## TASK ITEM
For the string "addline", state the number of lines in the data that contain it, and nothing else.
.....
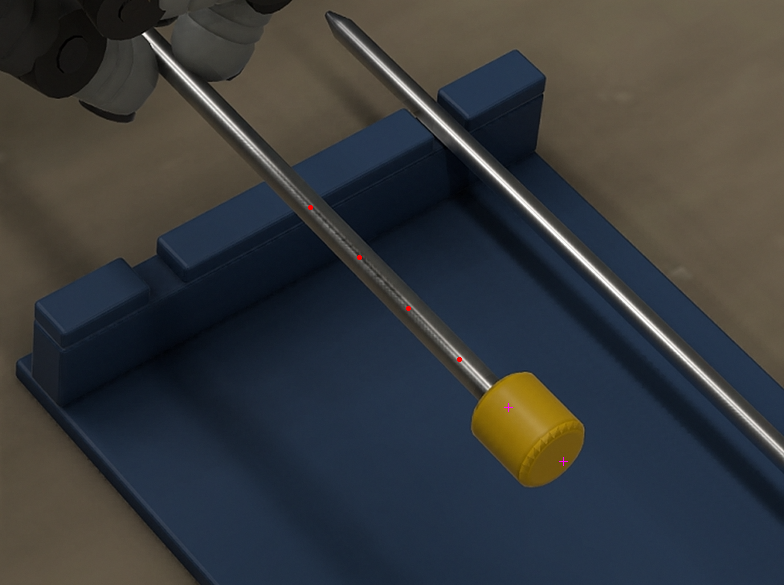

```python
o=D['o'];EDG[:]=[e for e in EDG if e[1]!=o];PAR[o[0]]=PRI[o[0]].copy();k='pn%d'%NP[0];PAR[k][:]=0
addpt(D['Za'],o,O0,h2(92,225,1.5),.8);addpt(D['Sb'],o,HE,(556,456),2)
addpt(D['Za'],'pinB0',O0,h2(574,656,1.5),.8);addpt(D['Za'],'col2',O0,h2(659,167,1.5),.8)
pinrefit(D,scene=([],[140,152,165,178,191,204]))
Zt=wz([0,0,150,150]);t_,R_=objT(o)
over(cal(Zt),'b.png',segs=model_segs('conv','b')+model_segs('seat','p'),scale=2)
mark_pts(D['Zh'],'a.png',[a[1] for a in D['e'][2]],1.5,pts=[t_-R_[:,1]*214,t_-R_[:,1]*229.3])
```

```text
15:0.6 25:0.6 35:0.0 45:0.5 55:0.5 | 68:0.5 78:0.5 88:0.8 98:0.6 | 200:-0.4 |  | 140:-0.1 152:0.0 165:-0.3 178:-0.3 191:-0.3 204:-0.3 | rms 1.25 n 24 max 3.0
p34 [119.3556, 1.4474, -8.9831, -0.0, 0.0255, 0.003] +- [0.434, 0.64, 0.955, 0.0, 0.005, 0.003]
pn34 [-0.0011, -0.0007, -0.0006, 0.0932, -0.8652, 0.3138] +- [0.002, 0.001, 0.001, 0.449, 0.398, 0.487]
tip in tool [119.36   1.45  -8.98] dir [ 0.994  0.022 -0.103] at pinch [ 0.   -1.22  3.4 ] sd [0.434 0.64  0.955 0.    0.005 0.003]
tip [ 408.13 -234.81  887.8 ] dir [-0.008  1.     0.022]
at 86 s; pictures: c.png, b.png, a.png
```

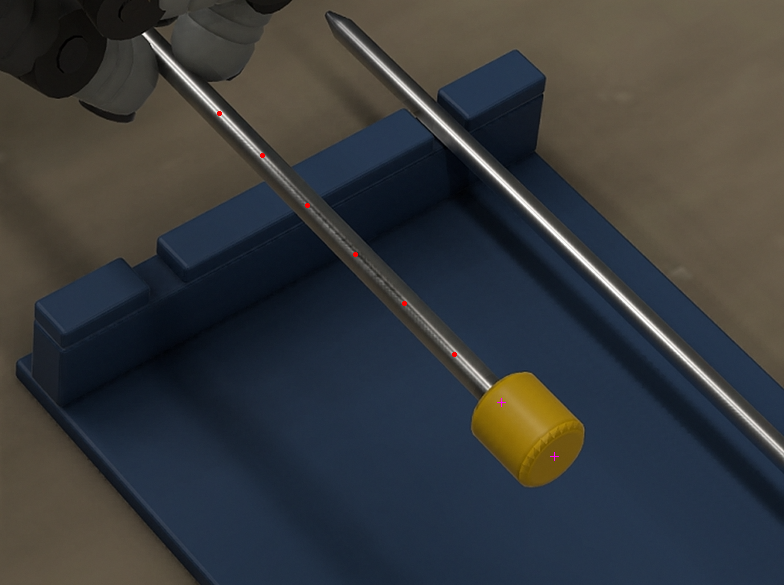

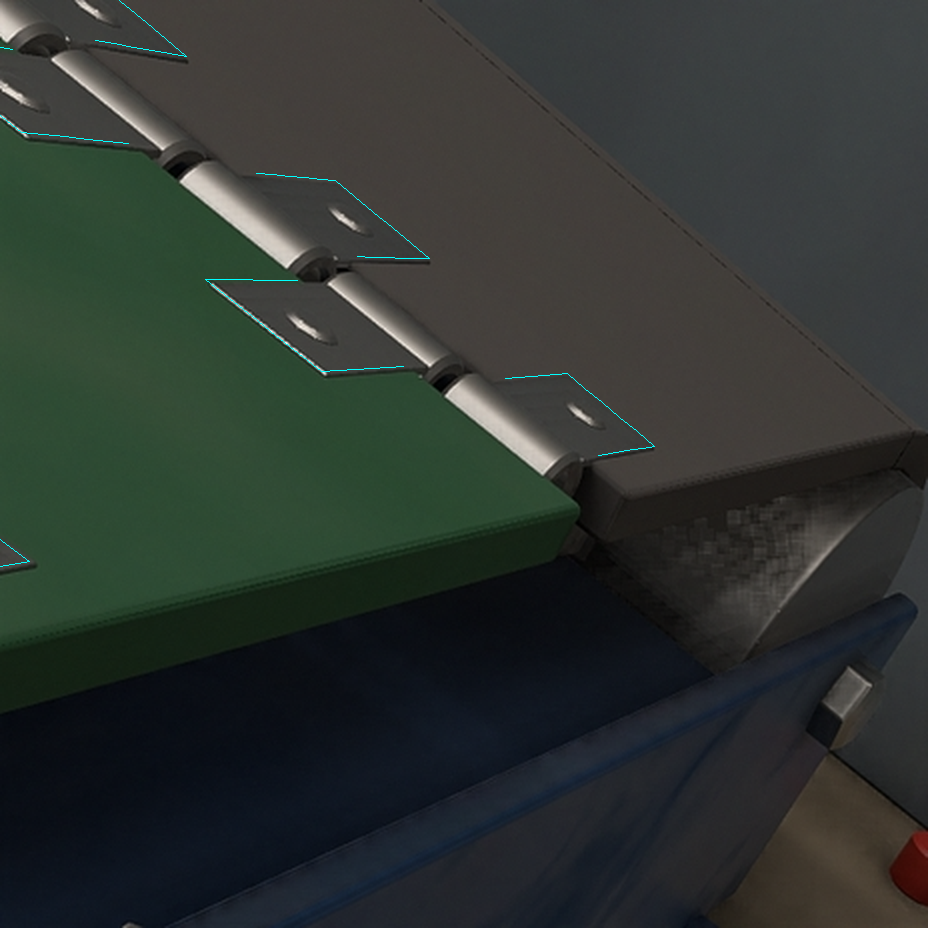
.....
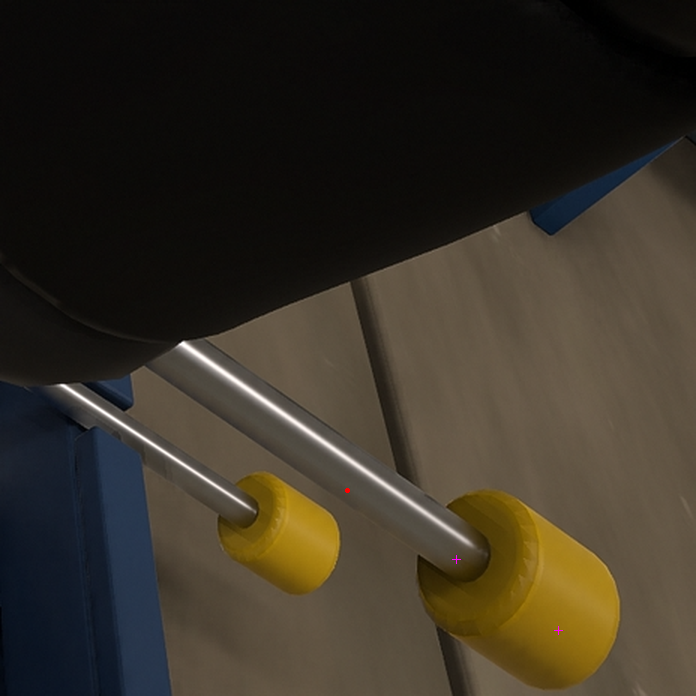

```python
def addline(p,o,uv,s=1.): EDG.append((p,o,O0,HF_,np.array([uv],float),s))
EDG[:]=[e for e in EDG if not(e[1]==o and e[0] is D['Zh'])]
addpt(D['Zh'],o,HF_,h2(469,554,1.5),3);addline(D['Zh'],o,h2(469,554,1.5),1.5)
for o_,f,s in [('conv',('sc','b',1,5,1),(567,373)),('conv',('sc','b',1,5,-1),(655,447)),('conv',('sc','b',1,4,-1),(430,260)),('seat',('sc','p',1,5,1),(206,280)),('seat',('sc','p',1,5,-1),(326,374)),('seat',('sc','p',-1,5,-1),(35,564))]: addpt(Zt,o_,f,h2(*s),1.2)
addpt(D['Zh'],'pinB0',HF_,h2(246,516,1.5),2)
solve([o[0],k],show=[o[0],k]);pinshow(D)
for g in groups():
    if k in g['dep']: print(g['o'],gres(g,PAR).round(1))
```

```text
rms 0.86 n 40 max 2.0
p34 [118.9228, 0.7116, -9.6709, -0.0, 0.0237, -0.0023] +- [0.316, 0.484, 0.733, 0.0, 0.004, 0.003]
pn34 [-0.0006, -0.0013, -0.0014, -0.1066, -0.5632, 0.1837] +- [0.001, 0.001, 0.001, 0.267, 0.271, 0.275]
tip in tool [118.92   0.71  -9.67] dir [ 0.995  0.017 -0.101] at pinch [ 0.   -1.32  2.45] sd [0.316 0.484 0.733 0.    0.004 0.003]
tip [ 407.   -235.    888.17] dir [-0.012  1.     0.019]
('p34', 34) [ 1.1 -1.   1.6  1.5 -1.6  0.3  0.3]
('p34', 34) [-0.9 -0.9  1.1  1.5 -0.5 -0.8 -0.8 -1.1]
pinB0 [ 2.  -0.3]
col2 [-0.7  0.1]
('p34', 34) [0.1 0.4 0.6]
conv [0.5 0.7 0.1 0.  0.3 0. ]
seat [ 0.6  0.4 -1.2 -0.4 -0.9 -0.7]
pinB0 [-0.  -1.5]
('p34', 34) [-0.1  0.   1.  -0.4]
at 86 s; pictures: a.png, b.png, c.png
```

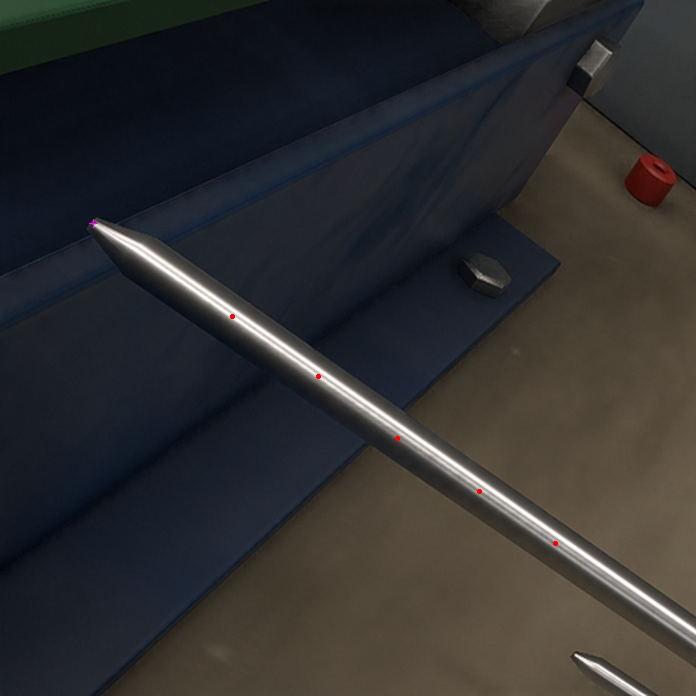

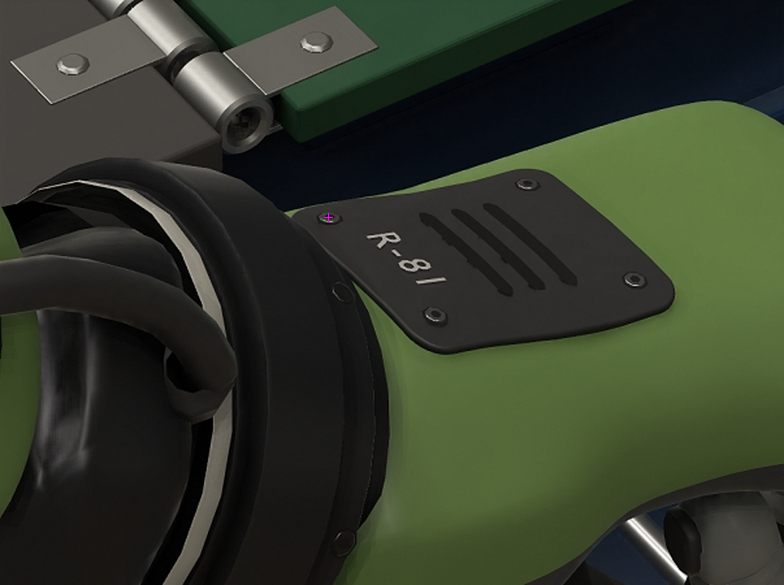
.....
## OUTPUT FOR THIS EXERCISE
2